Zoom Meeting ID:944 1729 4293 (Passcode: 185048)
Abstract: Discrete subgroups of semisimple Lie groups, or equivalently nonpositively curved locally symmetric spaces, are central objects in most areas of modern mathematics. The first part of the minicourse will treat the Mostow-Margulis (super-)rigidity theorems, which give a structural understanding of nonpositively curved finite volume locally symmetric spaces and the possible maps between them. A great achievement of this theory is Margulis’s arithmeticity theorem, which states that finite volume higher rank locally symmetric spaces (e.g., corresponding to discrete subgroups of SL(n,R) for n>2) must be arithmetic, or must correspond to discrete subgroups obtained by a procedure analogous to taking the integer points of a group of matrices. Although this statement fails in rank one, recently Bader-Fisher-Miller-Stover and Margulis-Mohamaddi proved an analogue of the Margulis arithmeticity theorem in the rank one setting of finite volume real hyperbolic manifolds: namely, if such a manifold contains infinitely many maximal finite volume totally geodesic submanifolds of dimension greater than one, then it must be arithmetic. I will give a gentle overview of this area taking care to explain necessary background and definitions.

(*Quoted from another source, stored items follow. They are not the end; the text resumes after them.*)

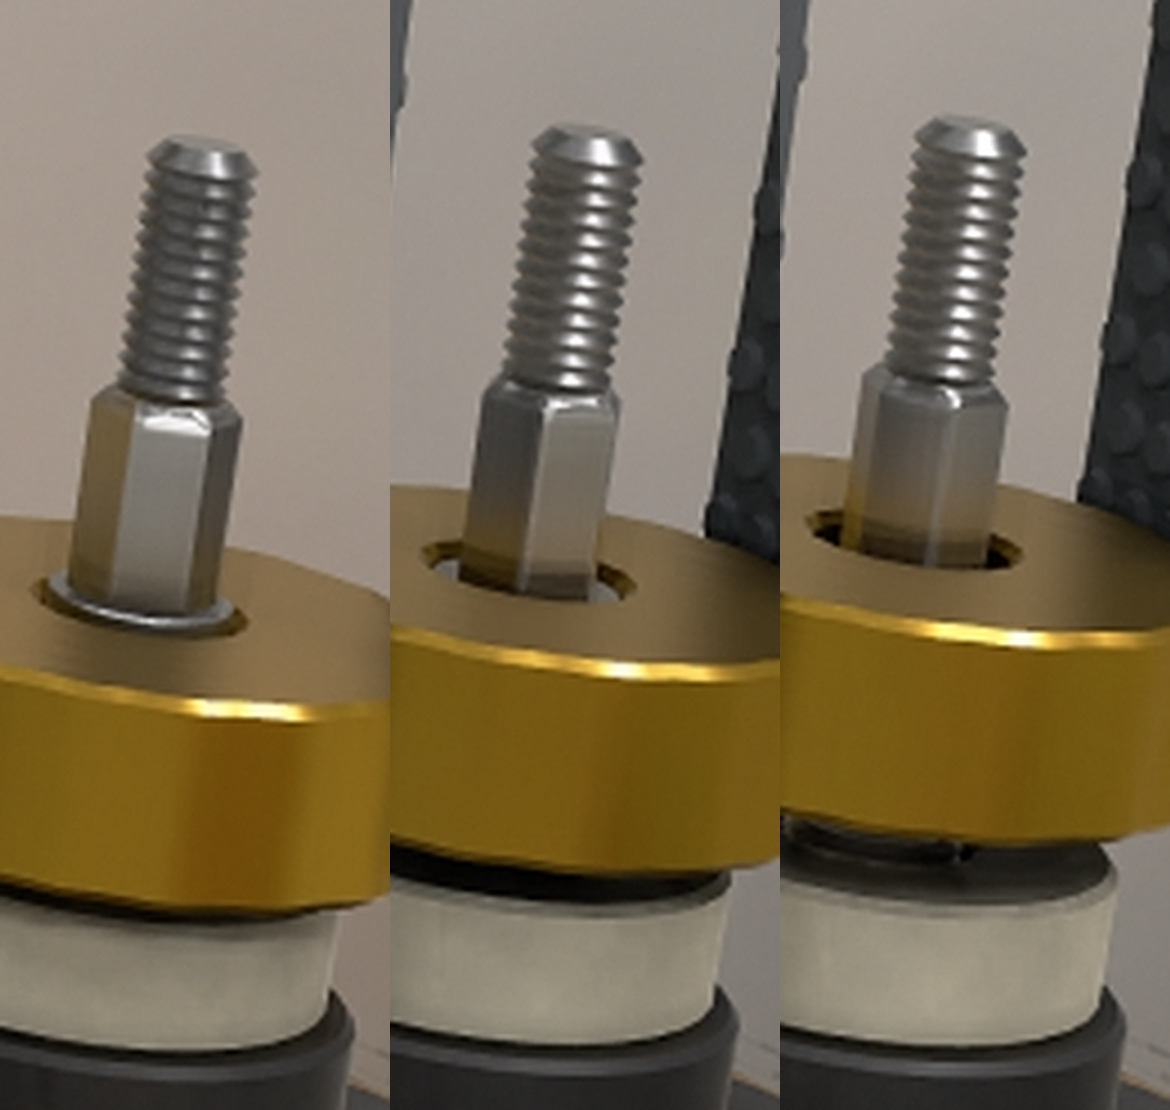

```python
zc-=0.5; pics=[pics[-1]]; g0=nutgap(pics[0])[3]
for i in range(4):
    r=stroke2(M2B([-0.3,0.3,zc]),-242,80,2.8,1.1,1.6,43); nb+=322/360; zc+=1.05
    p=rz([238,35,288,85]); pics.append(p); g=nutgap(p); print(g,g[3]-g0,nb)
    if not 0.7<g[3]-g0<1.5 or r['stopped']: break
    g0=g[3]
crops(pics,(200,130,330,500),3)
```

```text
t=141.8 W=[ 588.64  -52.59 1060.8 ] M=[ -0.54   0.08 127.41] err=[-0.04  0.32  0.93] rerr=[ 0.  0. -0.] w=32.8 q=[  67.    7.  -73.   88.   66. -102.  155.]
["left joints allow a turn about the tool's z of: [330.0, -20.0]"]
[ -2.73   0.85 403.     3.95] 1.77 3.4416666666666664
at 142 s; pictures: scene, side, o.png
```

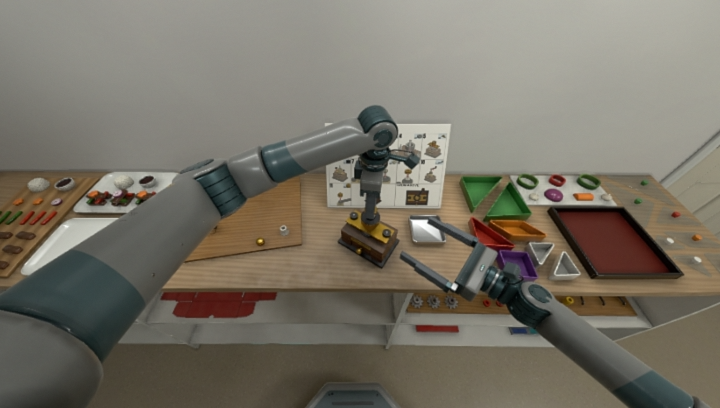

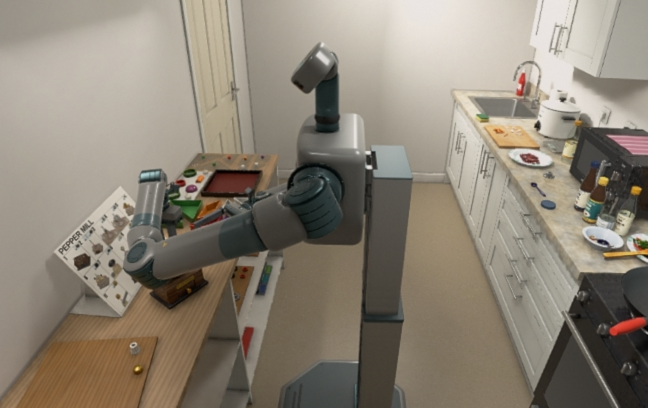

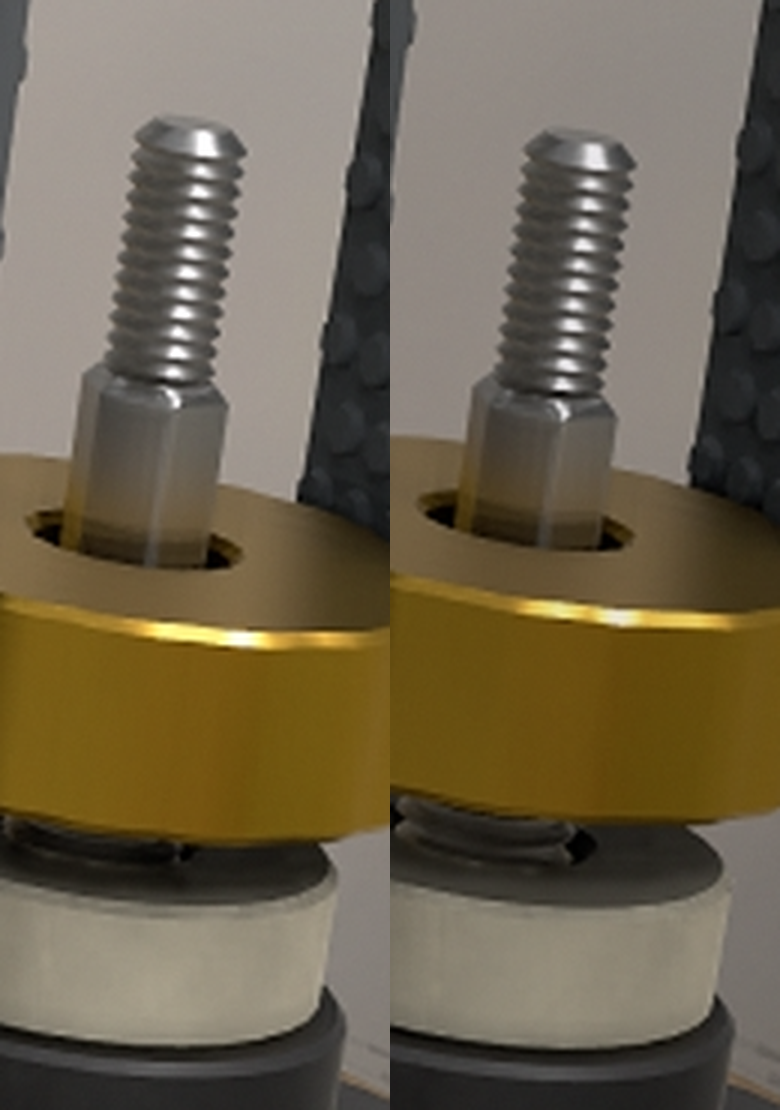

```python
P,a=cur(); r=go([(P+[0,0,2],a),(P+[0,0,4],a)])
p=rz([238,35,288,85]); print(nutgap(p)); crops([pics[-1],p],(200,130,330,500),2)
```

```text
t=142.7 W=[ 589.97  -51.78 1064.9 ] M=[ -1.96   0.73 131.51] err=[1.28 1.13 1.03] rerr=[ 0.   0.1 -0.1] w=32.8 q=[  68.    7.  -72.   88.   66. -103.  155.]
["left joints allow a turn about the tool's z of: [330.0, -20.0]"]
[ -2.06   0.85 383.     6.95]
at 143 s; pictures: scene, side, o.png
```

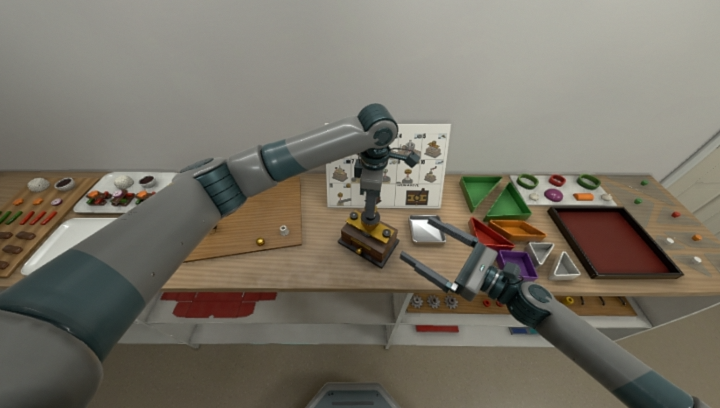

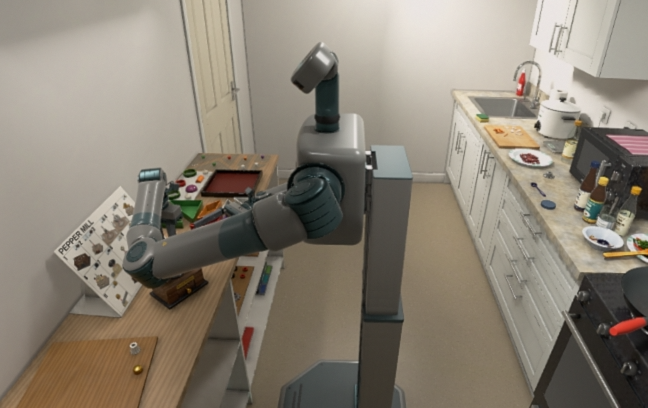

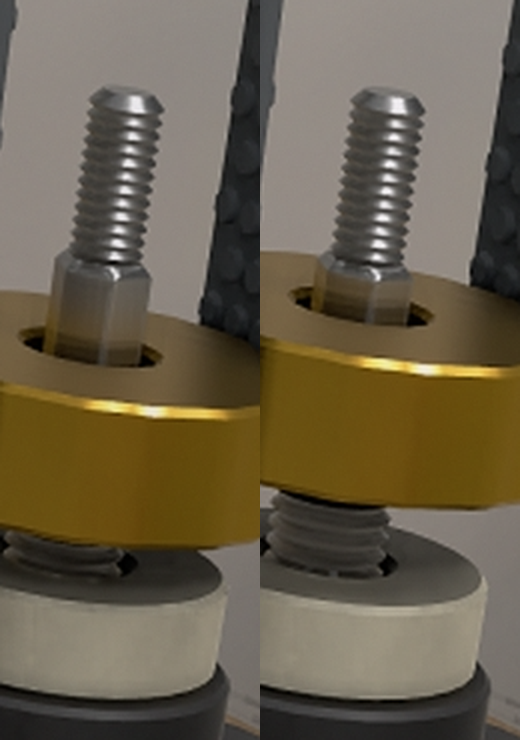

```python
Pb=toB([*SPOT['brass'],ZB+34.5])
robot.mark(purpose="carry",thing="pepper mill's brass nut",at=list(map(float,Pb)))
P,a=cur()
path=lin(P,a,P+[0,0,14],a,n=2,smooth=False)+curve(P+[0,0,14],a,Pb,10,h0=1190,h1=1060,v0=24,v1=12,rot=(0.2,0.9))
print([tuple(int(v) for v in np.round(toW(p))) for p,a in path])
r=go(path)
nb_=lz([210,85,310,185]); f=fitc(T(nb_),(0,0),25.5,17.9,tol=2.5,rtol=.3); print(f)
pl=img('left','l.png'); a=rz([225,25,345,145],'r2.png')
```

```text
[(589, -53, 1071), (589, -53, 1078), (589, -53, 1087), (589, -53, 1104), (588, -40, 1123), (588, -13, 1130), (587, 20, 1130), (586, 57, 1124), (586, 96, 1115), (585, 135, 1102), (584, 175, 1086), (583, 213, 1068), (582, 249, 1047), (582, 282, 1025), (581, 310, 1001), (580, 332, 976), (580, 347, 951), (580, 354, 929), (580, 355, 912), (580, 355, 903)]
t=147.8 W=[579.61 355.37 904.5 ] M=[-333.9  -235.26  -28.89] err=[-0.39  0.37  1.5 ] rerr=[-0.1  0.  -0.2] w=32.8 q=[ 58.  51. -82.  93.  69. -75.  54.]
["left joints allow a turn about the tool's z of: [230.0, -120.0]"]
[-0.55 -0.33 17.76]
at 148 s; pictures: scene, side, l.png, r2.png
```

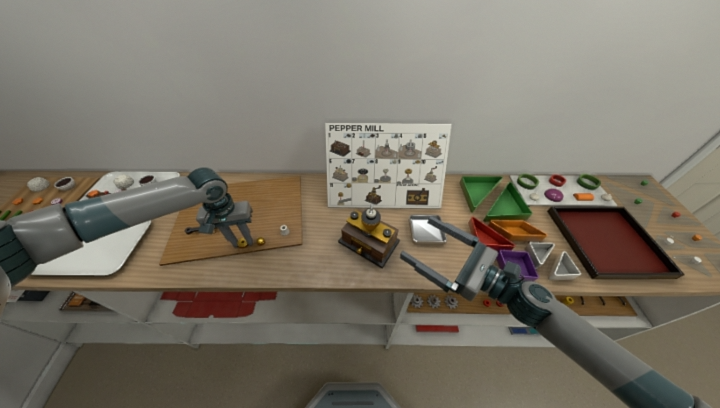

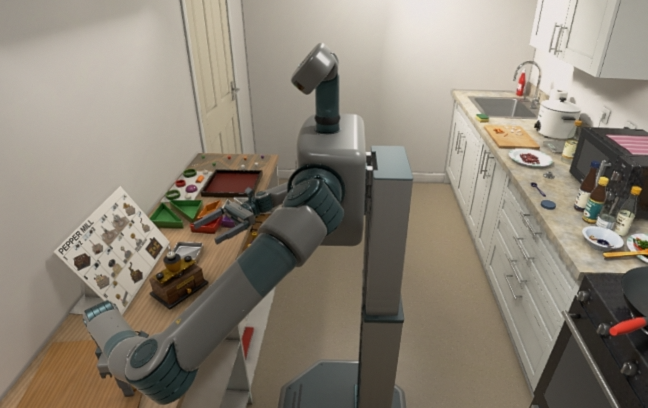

In the second part of the minicourse, I will describe a research program that attempts to prove analogues of the above results in the broader setting of differential geometry. Work in this direction has drawn on several different parts of mathematics, including dynamical systems, representation theory, and geometric analysis. After surveying some of the foundational results including work by Mok-Siu-Yeung and Besson-Courtois-Gallot, I will describe recent work of myself and work joint with Filip-Fisher that proves versions of the Bader-Fisher-Miller-Stover and Margulis-Mohamaddi arithmeticity theorem for finite volume negatively curved manifolds. I will also describe some of the many open problems and directions for future research in this area.
About the speaker:
Ben is a Dickson Instructor and NSF Postdoc at the University of Chicago. Before that he was a graduate student at Princeton where my advisor was Fernando Coda Marques. His interest is in Differential Geometry, Minimal Surfaces, Hyperbolic Geometry, Dynamical Systems, and Scalar Curvature etc.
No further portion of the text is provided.